Não há heróis nos mundos de Dick, misericordiosamente livres das figuras messiânicas que pululam pela ficção militarista de Heinlein e Frank Herbert, duas das vacas sagradas da FC. O protagonista típico de um livro de Dick é um operário (carpinteiro, electricista, reparador de rádios, etc.), desajustado, divorciado (o autor experimentou cinco casamentos), em perpétuo conflito com um mundo hostil de objectos inanimados e hierarquias invisíveis, e em constante auto-análise. Dick era um leitor assíduo de Jung, e cada um dos seus personagens é um psicanalista em potência, procurando constantemente as falhas na sua personalidade, para descobrir gradualmente que é o Mundo que é defeituoso e psicótico. Jung chamaria a isto paranóia, acusação de que muitas personagens Phildickianas — e talvez o prório autor — não se livrariam com facilidade. O twist é que nestes convolutos e inesquecíveis enredos a paranóia é quase sempre justificada. Como o autor viria a escrever em Valis, um dos seus últimos livros, "muitas vezes, a única resposta adequada à realidade é enlouquecer". Muitas das suas criações, contudo, teimam em desobedecer a esse credo, esforçando-se por continuar a viver sanamente no planeta claramente variado da cuca que o seu criador lhes legou.

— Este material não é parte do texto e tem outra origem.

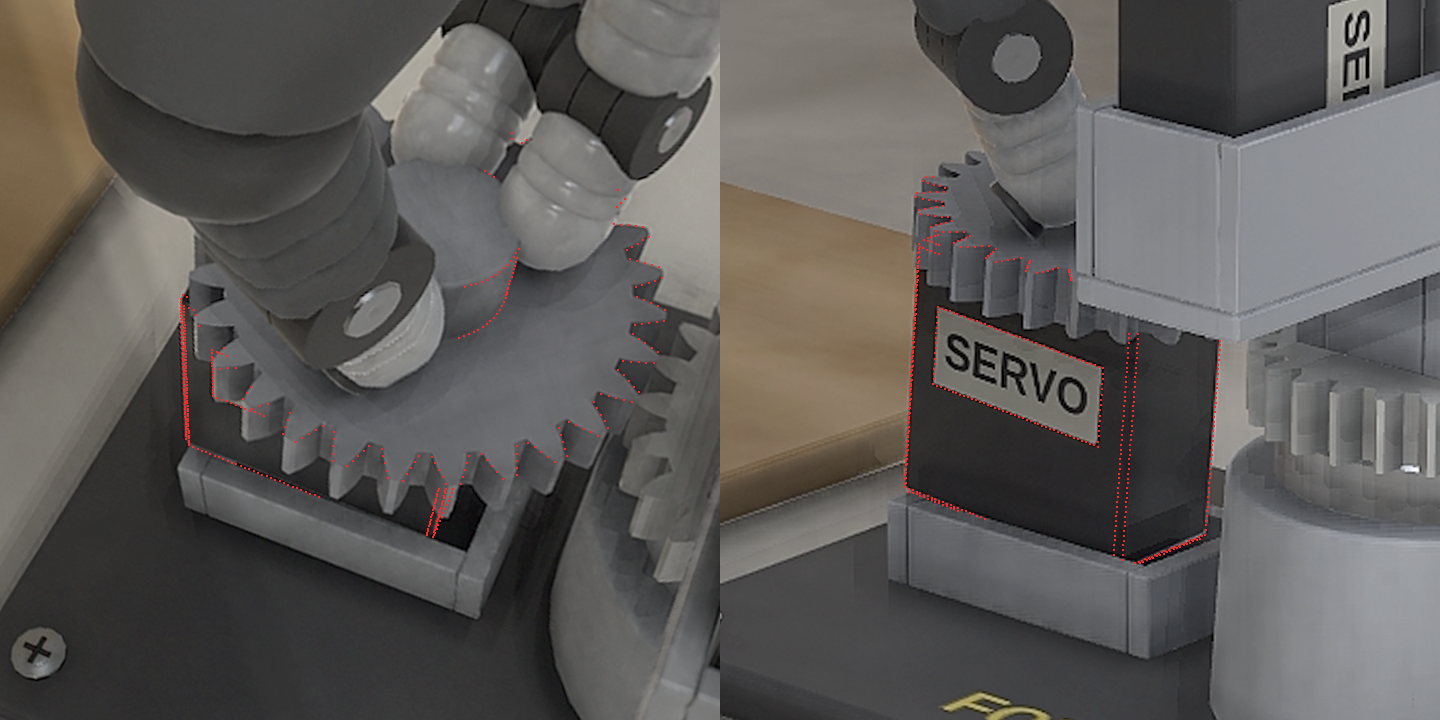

(É interessante notar que Philip K. Dick conhecia e apreciava a cosmologia gnóstica de Valentinus, na qual o nosso mundo fora criado por uma divindade louca e deformada, uma emanação do Deus verdadeiro, que se oculta para lá do Cosmos. O Dick-autor é também esse criador insano, arquitecto de mundos irracionais, onde os personagens enfrentam constantes desafios, não tanto aos seus princípios morais como à sua integridade mental.)
Mas neste livro o protagonista é sem dúvida a Bomba; é sob a sua cogumélica sombra que todos os outros personagens se relacionam, incluindo dois dos arquétipos da era atómica: o cientista louco e o mutante perigoso.

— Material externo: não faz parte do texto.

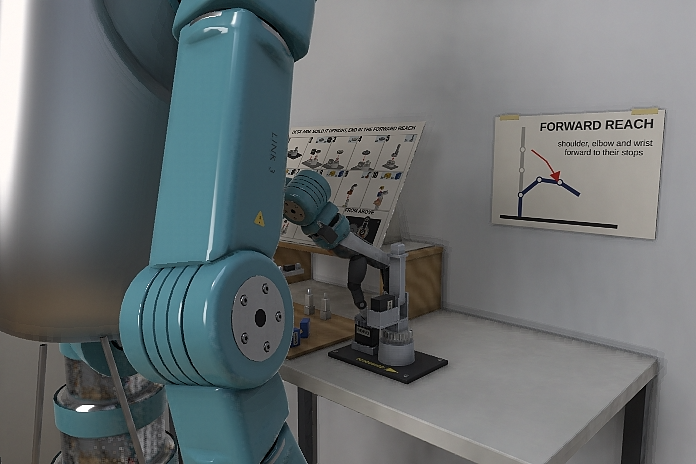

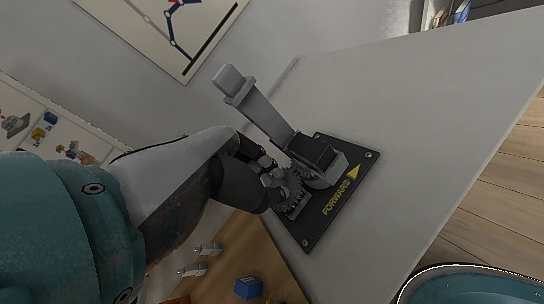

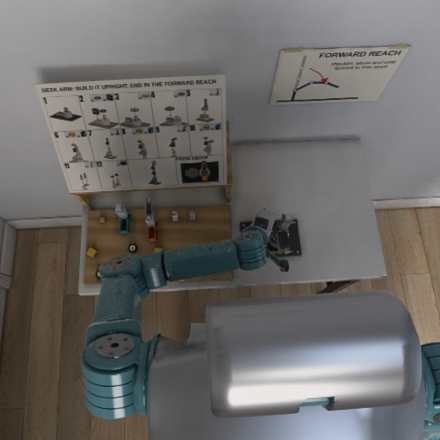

Tal como qualquer boa ficção sobre o futuro ou o passado, Dr. Bloodmoney é na verdade sobre a época em que foi escrito, neste caso os anos de ouro da Guerra Fria, onde a paranóia doméstica na América atingiu proporções absurdas e provavelmente justificadas.
A neurose nuclear não é propriedade exclusiva dos anos 60. Bertrand Russell e Martin Amis exibiram-na com brio em décadas diferentes. Mas suspeito que ter vivido em directo a Crise de Cuba proporcionou um poço sem fundo de psicoses a uma geração inteira, esses treze loucos dias em que, parafraseando um dos conselheiros de Kennedy, "certos dedos pairaram literalmente sobre certos botões", e o planeta pareceu ele próprio pairar sobre o Abismo. Nesses lentos, intermináveis dias, muitos americanos (e russos, certamente) fizeram os seus testamentos e recitaram as suas preces. Num apartamento alugado da Califórnia, Philip K. Dick preferiu imaginar o mundo depois da Bomba.

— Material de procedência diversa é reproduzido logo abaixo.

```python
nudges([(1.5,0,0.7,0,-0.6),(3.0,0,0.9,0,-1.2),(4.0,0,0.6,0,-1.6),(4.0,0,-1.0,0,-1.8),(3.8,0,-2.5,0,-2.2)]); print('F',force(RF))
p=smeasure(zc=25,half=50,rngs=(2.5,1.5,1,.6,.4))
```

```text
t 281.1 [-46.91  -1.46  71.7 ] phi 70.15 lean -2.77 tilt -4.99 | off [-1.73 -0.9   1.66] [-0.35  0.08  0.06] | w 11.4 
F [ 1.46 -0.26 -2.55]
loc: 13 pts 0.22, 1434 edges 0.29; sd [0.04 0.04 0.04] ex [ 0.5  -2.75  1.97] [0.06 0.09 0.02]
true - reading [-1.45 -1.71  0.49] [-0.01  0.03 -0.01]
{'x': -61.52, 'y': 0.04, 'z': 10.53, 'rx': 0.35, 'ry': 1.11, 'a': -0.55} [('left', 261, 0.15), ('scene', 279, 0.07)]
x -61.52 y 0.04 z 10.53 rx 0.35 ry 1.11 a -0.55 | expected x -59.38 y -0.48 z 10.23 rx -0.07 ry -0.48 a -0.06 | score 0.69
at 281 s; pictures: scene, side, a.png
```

E esse Mundo, surpreendentemente, não é mau de todo. Os homens não regressaram às cavernas, não se transformaram em canibais, não desataram a desenhar cogumelos luminosos nas paredes. Dick decide imaginar esse Mundo pós-atómico como uma espécie de sociedade rural, onde a célula mais importante é a comunidade local, do tamanho aproximado de uma aldeia, e onde — crucialmente — se inverteram as antigas hierarquias de poder.